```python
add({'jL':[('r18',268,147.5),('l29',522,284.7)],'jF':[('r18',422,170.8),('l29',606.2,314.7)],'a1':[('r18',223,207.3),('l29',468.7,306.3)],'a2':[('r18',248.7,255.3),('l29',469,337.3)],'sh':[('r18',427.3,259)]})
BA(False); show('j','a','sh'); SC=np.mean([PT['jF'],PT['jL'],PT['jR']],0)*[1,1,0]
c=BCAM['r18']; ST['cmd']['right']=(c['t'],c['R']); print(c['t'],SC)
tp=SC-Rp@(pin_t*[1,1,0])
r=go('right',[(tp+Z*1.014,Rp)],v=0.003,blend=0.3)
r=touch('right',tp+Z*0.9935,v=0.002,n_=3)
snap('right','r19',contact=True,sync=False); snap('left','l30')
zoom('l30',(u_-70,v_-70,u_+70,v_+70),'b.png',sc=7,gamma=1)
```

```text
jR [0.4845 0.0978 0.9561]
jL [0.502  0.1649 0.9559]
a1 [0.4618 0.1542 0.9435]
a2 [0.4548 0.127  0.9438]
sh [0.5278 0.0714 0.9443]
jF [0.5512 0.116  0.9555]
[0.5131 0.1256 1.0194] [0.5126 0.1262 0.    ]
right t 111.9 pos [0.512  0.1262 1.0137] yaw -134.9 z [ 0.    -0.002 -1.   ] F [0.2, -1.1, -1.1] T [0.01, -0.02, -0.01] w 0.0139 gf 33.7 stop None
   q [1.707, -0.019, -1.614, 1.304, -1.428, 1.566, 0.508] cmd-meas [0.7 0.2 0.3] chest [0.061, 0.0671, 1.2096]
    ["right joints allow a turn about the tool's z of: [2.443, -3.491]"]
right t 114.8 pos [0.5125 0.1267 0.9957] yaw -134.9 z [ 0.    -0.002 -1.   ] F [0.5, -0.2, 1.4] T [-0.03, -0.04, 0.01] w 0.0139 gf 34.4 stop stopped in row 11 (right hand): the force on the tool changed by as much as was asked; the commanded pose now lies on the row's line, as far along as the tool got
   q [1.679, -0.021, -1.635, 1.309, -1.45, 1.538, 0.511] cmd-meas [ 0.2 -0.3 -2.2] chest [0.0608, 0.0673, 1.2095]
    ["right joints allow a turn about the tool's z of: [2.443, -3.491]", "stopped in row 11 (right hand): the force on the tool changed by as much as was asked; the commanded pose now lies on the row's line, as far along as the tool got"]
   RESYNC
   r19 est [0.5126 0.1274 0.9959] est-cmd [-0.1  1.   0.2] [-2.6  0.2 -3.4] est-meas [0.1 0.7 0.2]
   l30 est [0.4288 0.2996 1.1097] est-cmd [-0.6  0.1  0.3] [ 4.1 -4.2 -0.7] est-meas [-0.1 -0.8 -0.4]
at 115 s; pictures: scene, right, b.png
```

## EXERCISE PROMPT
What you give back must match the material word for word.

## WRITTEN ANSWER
```python
add({'jL':[('r18',268,147.5),('l29',522,284.7)],'jF':[('r18',422,170.8),('l29',606.2,314.7)],'a1':[('r18',223,207.3),('l29',468.7,306.3)],'a2':[('r18',248.7,255.3),('l29',469,337.3)],'sh':[('r18',427.3,259)]})
BA(False); show('j','a','sh'); SC=np.mean([PT['jF'],PT['jL'],PT['jR']],0)*[1,1,0]
c=BCAM['r18']; ST['cmd']['right']=(c['t'],c['R']); print(c['t'],SC)
tp=SC-Rp@(pin_t*[1,1,0])
r=go('right',[(tp+Z*1.014,Rp)],v=0.003,blend=0.3)
r=touch('right',tp+Z*0.9935,v=0.002,n_=3)
snap('right','r19',contact=True,sync=False); snap('left','l30')
zoom('l30',(u_-70,v_-70,u_+70,v_+70),'b.png',sc=7,gamma=1)
```

```text
jR [0.4845 0.0978 0.9561]
jL [0.502  0.1649 0.9559]
a1 [0.4618 0.1542 0.9435]
a2 [0.4548 0.127  0.9438]
sh [0.5278 0.0714 0.9443]
jF [0.5512 0.116  0.9555]
[0.5131 0.1256 1.0194] [0.5126 0.1262 0.    ]
right t 111.9 pos [0.512  0.1262 1.0137] yaw -134.9 z [ 0.    -0.002 -1.   ] F [0.2, -1.1, -1.1] T [0.01, -0.02, -0.01] w 0.0139 gf 33.7 stop None
   q [1.707, -0.019, -1.614, 1.304, -1.428, 1.566, 0.508] cmd-meas [0.7 0.2 0.3] chest [0.061, 0.0671, 1.2096]
    ["right joints allow a turn about the tool's z of: [2.443, -3.491]"]
right t 114.8 pos [0.5125 0.1267 0.9957] yaw -134.9 z [ 0.    -0.002 -1.   ] F [0.5, -0.2, 1.4] T [-0.03, -0.04, 0.01] w 0.0139 gf 34.4 stop stopped in row 11 (right hand): the force on the tool changed by as much as was asked; the commanded pose now lies on the row's line, as far along as the tool got
   q [1.679, -0.021, -1.635, 1.309, -1.45, 1.538, 0.511] cmd-meas [ 0.2 -0.3 -2.2] chest [0.0608, 0.0673, 1.2095]
    ["right joints allow a turn about the tool's z of: [2.443, -3.491]", "stopped in row 11 (right hand): the force on the tool changed by as much as was asked; the commanded pose now lies on the row's line, as far along as the tool got"]
   RESYNC
   r19 est [0.5126 0.1274 0.9959] est-cmd [-0.1  1.   0.2] [-2.6  0.2 -3.4] est-meas [0.1 0.7 0.2]
   l30 est [0.4288 0.2996 1.1097] est-cmd [-0.6  0.1  0.3] [ 4.1 -4.2 -0.7] est-meas [-0.1 -0.8 -0.4]
at 115 s; pictures: scene, right, b.png
```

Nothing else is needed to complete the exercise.